Meinung Da läuft was schief
Meinung · Die jüngste Meta-Studie zur Kieferorthopädie bestätigt das, was Kritiker schon seit Jahren monieren: Die Behandlung schiefer Zähne ist ein gigantischer Markt, der sich eher an den Interessen der Leistungsanbieter als an wissenschaftlichen Erkenntnissen orientiert.
Denn Letztere sind gerade bei Langzeitbetrachtungen noch lückenhafter, als man das bei so einem massenkompatiblen Thema vermuten könnte.
Dafür wird das blühende Geschäft mit den Zahnspangen noch durch den gesellschaftlichen Trend der Selbstoptimierung befeuert: Ein gewinnbringendes Lächeln erscheint in Instagram-Zeiten mehr denn je unverzichtbarer Bestandteil der persönlichen Karriereplanung zu sein. Und welche Eltern wollen ihren Kindern schon die Zukunft verbauen? Also wächst die Bereitschaft, auch privat noch tiefer in die Tasche zu greifen. In der Summe werden immer mehr Kinder immer länger und immer extravaganter behandelt – mit immer höheren Kosten. Ein Irrsinn?
Zum Teil ja. Aber der Umkehrschluss, der Kieferorthopädie aus dem Leistungskatalog der Kassen zu streichen, wäre es auch. Psychosoziales Wohlbefinden ist ein berechtigter Bestandteil der Gesundheitsversorgung. Auch die Psychologie lebt davon. Und schöne Zähne allein zu einem Privileg der Reichen zu machen, würde ein weiteres Feld der sozialen Spaltung eröffnen.

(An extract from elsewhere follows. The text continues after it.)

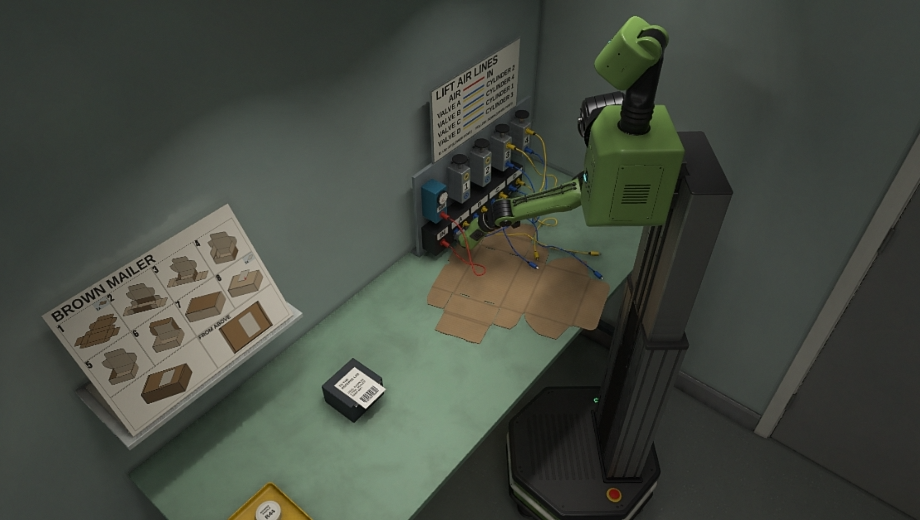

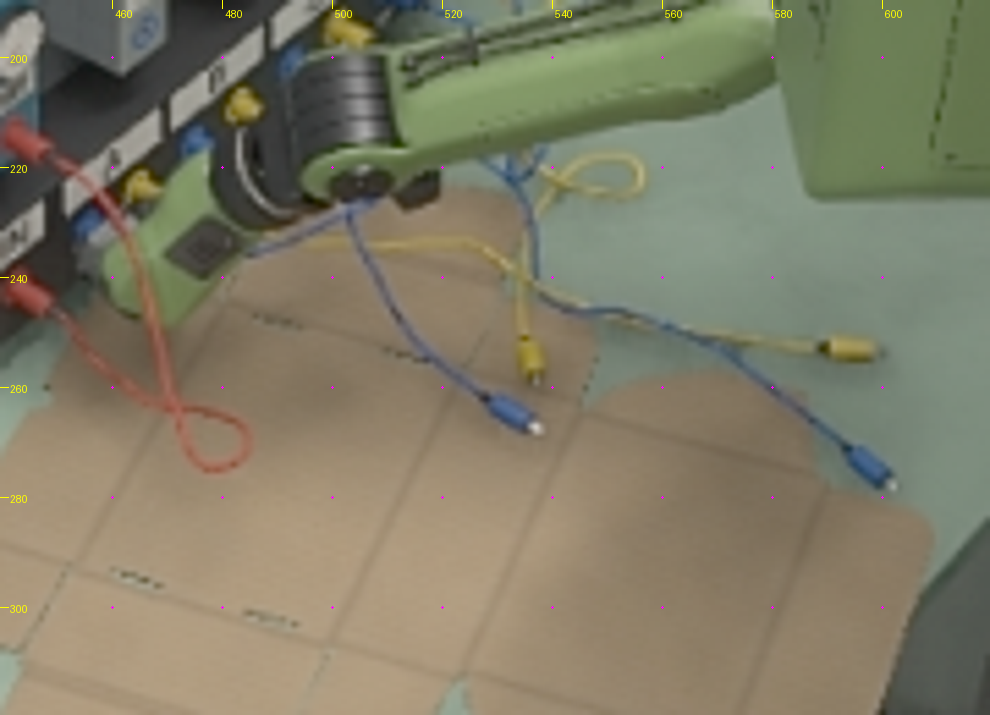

Mit den Zahnspangen läuft etwas schief. Aber das kann korrigiert werden: durch fundierte Forschung, durch eine Reduzierung der Überversorgung, durch klare Standards, was nötig ist und was teurer Firlefanz. Vorschläge dafür liegen schon längst auf dem Tisch. Man wollte sie bisher nur noch nicht so recht wahrnehmen.
Zu den Maßnahmen, um die Kieferorthopädie wieder vom Kopf auf die Füße zu stellen, gehört aber auch die Bereitschaft der Eltern, die Pathologisierung ihrer Kinder nicht selbst mit Feuereifer zu betreiben. Ein verklemmtes Lachen ist mit Sicherheit krankmachender als ein schief stehender Zahn.